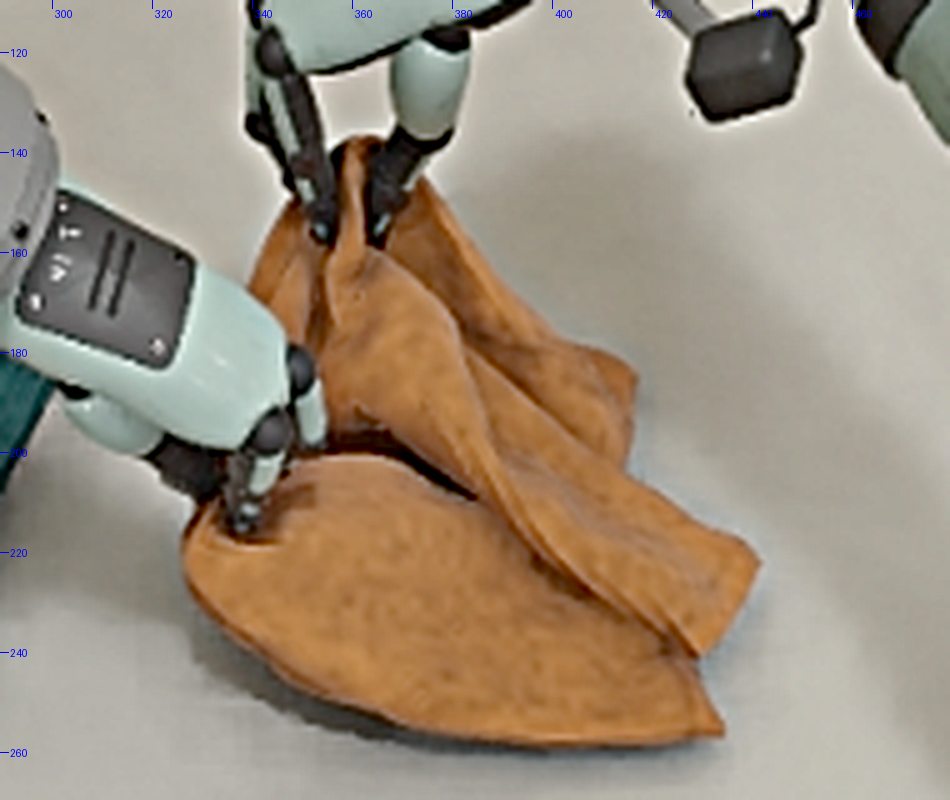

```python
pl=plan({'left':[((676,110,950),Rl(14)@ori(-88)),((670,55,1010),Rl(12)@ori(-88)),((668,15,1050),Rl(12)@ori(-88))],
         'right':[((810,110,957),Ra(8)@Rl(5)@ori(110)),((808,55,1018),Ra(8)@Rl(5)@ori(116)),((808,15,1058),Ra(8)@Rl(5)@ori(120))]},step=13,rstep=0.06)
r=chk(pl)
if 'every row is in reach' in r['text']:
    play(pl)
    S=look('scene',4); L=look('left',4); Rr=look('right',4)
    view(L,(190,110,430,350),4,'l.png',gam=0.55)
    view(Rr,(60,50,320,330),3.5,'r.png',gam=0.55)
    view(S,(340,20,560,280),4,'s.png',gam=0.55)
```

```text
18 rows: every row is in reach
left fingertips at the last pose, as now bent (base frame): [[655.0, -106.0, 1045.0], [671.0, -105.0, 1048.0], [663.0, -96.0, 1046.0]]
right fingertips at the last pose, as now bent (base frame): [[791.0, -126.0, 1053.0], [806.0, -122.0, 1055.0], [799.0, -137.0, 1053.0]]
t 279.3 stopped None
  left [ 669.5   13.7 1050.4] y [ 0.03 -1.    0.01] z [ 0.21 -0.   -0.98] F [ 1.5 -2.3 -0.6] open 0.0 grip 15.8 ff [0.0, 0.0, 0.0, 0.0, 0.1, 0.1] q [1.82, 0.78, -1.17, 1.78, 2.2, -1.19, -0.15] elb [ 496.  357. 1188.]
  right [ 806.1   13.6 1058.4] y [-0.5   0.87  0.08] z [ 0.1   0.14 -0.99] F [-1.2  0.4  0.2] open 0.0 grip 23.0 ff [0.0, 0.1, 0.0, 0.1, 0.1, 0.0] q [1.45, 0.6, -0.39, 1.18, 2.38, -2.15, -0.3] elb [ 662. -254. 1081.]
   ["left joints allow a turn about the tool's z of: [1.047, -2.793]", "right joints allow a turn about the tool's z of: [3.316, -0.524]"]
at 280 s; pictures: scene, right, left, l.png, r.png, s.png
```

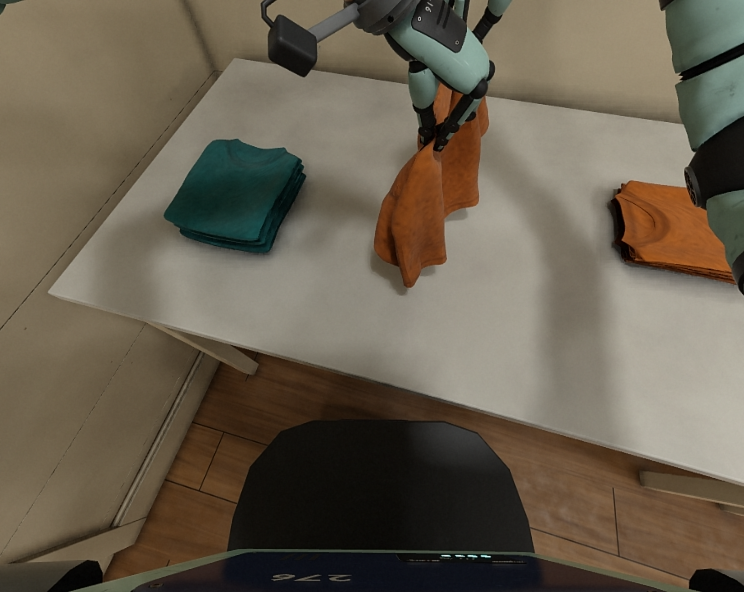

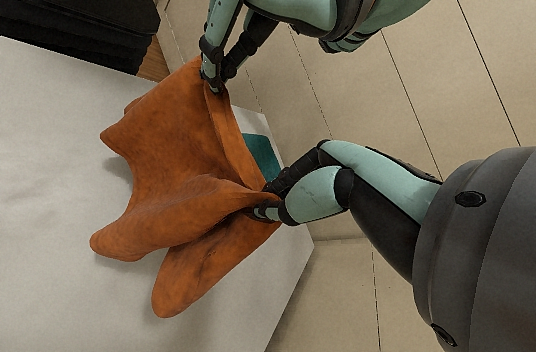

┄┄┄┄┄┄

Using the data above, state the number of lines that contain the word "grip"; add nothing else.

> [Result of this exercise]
2